Побагровевший Прокоп Шумейко, едва дождавшись, пока генеральный писарь умолкнет, грохнул пудовым кулачищем по столешнице. Подпрыгнула, задребезжала посуда.

– Правильно бают: как волка ни корми, он все в лес глядит! Вот и явил нутро свое ляшское! Не слухай его, батьку, уж он присоветует…

– Молчать! – Хмельницкий, вскинув голову, так глянул на командира нежинцев, что тот поперхнулся на полуслове.

Яростно раздувая ноздри, гетман обвел нехорошим, цепким взглядом присутствующих.

– А теперь крепко запомните, панове полковники! Ежели кто еще хоть раз попрекнет генерального писаря его прошлым… Гнев мой вы знаете! Кулакам волю давать да рубить сплеча – на то большого ума не надо! А кто из вас красно да убедительно писать умеет? Кто лист государю московскому составит, да чтобы ни в единой букве урона чести царской не нашли? Кто в дипломатии силен? Может, ты, Прокопе?! Уж не оказать ли тебе честь, генеральным писарем сделав? – Хмельницкий язвительно усмехнулся. – А то гляди, у меня это быстро…

– Батьку! – чуть не взвыл перепуганный Шумейко. – Да ты никак шутишь?! Из меня писарь, а того пуще, дипломат – как из моего жеребца крымский хан, прости господи…

– Хорошо, что сам это понимаешь… Ну, так запомни мое предупреждение! И впредь постарайся, чтобы голова раньше языка работала! Иване, – повернулся Хмельницкий к писарю, нервно кусающему губы от обиды, – ступай к послу, объяви мою волю. Скажи ему так: из уважения к его милости воеводе киевскому и брацлавскому, а также к личности храброго шляхтича, столь нелегкий и опасный путь проделавшего, гетман Войска Запорожского зовет посла в покои свои как пышного гостя, при оружии. И веди сюда с почетом.

Глава 5

Дьяк Астафьев, шумно пыхтя, утер платком взмокшее лицо. От несусветной духоты кровь прилила к голове, перехватывало дыхание. Больше всего он сейчас хотел скинуть кафтан, но нельзя: приличия надо блюсти… Даже в застенке.

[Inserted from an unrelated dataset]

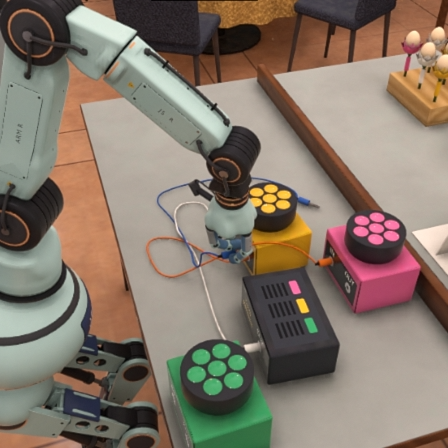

– Ну-ка, еще добавь! – кивнул он палачу. – Только гляди у меня, не переусердствуй… А то живо на его месте окажешься!

Заплечных дел мастер, коего звали Мартынкой Сусловым, чуть заметно усмехнулся: шалишь, дьяче! Скорее тебя на дыбе подтянут, чем меня! Дьяков-то на Москве – куда ни плюнь, попадешь, а такие каты, как я, на вес золота… Промолчал, отступая и занося кнут, лишь кивнул с притворным испугом: не извольте, мол, беспокоиться, Афанасий Петрович, все сделаем, как надо…

С шипящим свистом длинный сыромятный ремень метнулся вперед, рассекая воздух, потом раздался сочный, хлюпающий звук, тотчас же заглушенный истошным воем: «Уа-а-ааа!!!» Дьяк поморщился, нехорошим словом помянув упрямого вора, из-за которого уже не только исподнее, но и все прочее платье – хоть выкручивай… Пот градом катится, духотища-то какая! От раскаленных углей жаром так и несет, хоть и постарался сесть как можно поодаль, у самых дверей… Ох, тяжка ты, служба царева, тяжка!

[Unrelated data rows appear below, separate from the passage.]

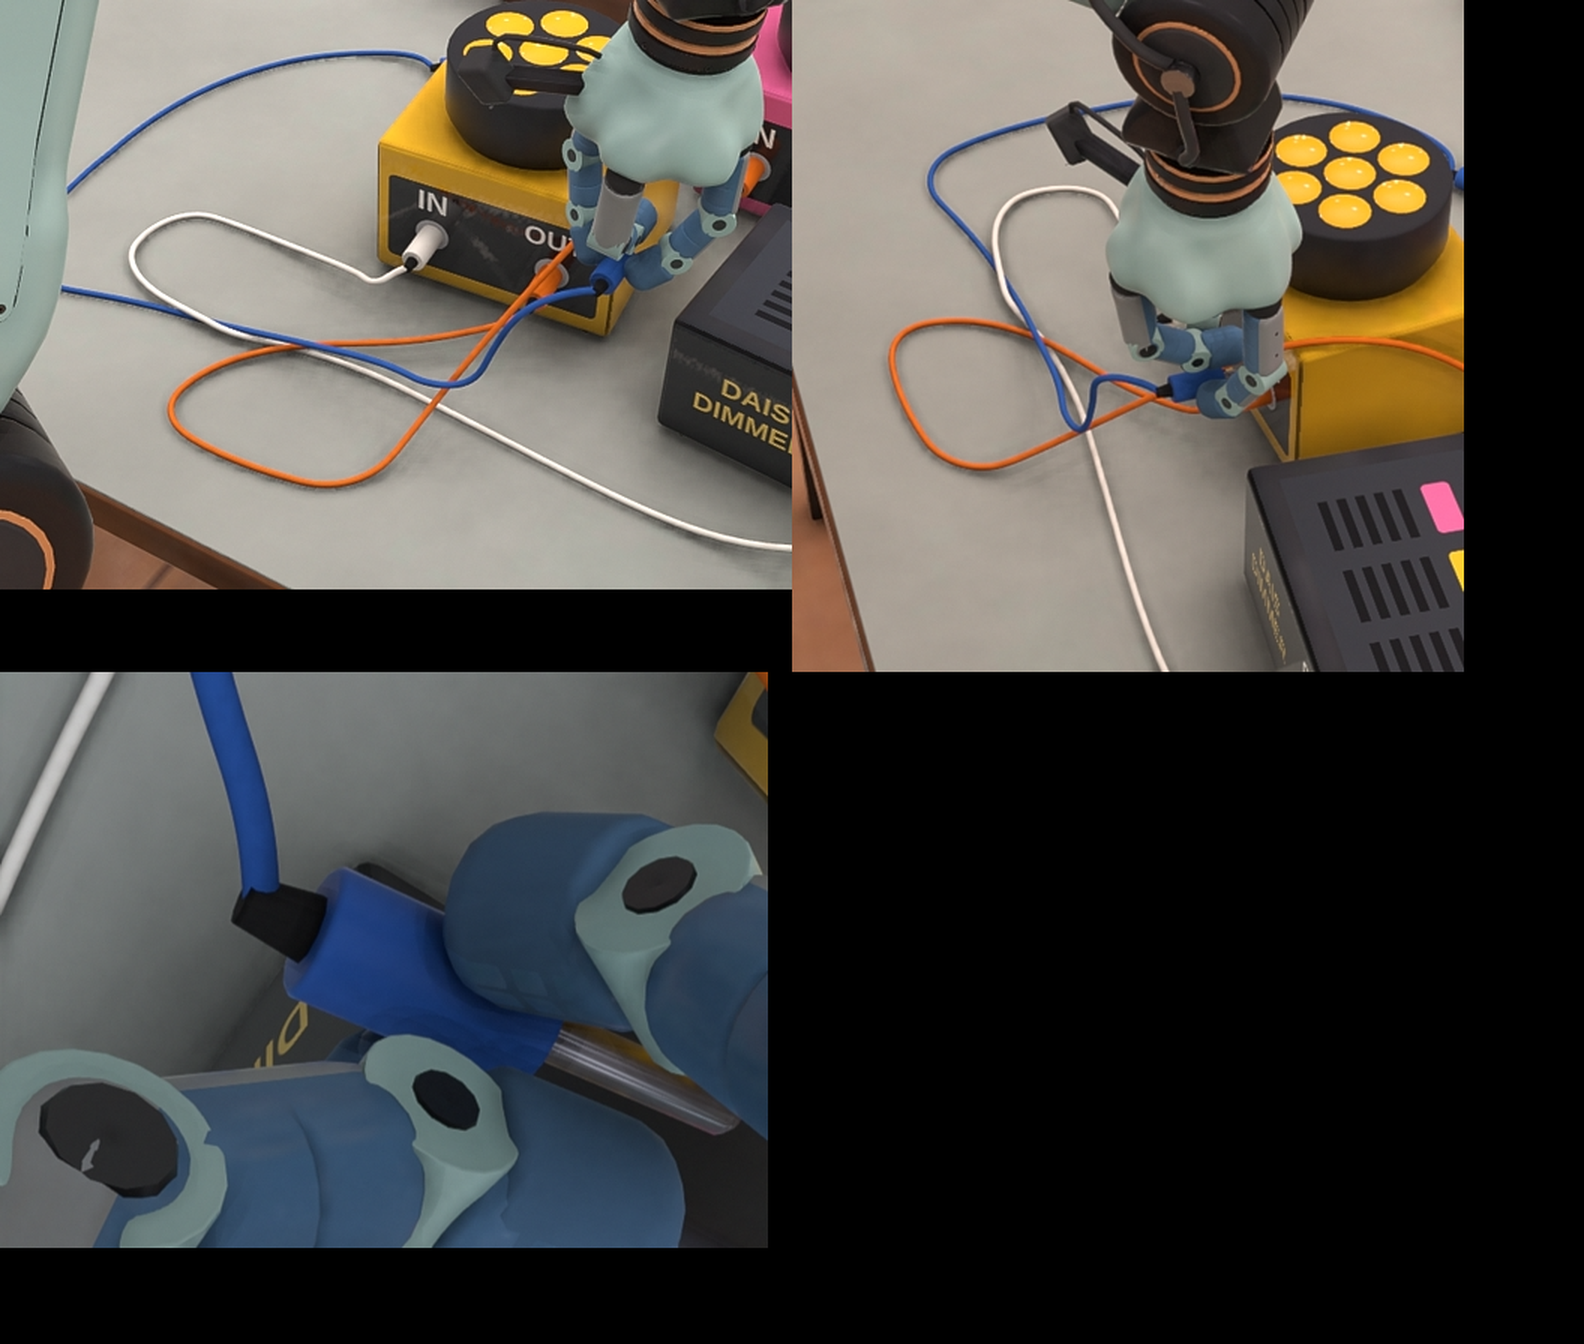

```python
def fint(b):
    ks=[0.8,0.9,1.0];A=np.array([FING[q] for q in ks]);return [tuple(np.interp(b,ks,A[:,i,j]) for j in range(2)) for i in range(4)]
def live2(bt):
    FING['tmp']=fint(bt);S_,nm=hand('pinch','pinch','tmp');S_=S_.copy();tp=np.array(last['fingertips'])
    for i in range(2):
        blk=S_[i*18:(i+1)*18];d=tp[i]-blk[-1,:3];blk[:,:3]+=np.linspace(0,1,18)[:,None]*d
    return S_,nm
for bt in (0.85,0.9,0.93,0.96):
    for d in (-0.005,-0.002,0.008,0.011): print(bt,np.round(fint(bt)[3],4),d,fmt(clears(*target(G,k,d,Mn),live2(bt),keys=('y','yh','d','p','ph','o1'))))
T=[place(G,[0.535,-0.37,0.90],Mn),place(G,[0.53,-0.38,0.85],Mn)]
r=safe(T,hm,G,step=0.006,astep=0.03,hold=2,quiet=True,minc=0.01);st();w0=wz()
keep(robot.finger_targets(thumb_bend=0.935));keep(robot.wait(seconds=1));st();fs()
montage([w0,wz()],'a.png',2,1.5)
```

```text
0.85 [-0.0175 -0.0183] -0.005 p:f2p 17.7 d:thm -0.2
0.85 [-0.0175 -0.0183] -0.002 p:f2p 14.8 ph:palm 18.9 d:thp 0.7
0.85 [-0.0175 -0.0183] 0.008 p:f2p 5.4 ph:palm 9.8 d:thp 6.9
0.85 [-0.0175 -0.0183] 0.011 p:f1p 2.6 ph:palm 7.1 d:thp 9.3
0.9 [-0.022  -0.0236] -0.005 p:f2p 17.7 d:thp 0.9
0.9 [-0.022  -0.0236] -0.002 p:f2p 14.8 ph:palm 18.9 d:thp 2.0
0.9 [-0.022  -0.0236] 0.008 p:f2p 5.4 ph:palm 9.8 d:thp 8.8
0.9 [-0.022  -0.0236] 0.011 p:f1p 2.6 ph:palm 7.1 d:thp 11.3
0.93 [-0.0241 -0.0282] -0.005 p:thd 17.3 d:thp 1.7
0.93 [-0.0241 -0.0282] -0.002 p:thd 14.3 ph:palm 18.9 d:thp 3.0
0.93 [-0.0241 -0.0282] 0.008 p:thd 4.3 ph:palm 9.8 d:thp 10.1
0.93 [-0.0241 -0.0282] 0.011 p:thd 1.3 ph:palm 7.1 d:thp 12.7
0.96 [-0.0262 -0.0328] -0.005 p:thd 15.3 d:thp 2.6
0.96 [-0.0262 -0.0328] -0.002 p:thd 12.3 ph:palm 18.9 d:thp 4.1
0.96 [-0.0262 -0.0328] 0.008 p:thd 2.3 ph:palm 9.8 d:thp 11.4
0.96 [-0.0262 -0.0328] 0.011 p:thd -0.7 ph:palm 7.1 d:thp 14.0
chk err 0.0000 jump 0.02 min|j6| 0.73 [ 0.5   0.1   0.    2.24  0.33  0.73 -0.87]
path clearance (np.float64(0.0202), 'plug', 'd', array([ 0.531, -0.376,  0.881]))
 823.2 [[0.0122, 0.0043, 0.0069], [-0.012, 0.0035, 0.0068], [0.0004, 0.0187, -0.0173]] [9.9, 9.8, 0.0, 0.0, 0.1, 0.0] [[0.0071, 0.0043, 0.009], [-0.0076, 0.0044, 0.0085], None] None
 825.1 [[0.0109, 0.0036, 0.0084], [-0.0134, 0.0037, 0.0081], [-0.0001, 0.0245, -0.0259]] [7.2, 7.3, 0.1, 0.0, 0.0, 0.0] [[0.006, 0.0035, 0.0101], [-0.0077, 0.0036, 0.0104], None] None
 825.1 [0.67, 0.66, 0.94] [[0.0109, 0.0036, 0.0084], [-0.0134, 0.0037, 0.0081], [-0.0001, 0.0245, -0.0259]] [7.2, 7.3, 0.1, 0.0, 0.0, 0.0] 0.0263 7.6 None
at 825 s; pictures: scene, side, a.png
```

«Ничего, потерплю… Дождусь, чтобы и Андрюшку вот так же… для начала! Поймет вор и лиходей, каково это – народ на смуту толкать против самого царя! Всю шкуру кнутом обдерем, как липку! А уж потом, после малого роздыха…» Дьяк мотнул головой, прогоняя приятное видение. Дело – поначалу.

Мартынка новым, точно выверенным движением, полоснул висящего. Такой же хриплый вой, отразившись от стен и сводчатого потолка, опять стегнул по ушам… Потом – еще раз, и еще… Астафьев, болезненно поморщившись, протянул вбок руку. Подскочивший стрелец поспешно плеснул из глиняного горшка квасу в кубок, поднес с поклоном. Дьяк жадно, в два глотка, осушил, облегченно вздохнул, утирая ладонью мокрые губы… Когда был отсчитан двенадцатый удар, подал знак палачу: хватит!

– Ну что, Егорка, память не воротилась? Начнешь говорить или… – Дьяк сделал зловещую паузу.

Висевший на вывернутых руках голый человек с хриплым, рыдающим стоном кое-как выдавил:

– Боярин… Милостивец… Да я все, как есть, скажу… Повели снять, мочи нету…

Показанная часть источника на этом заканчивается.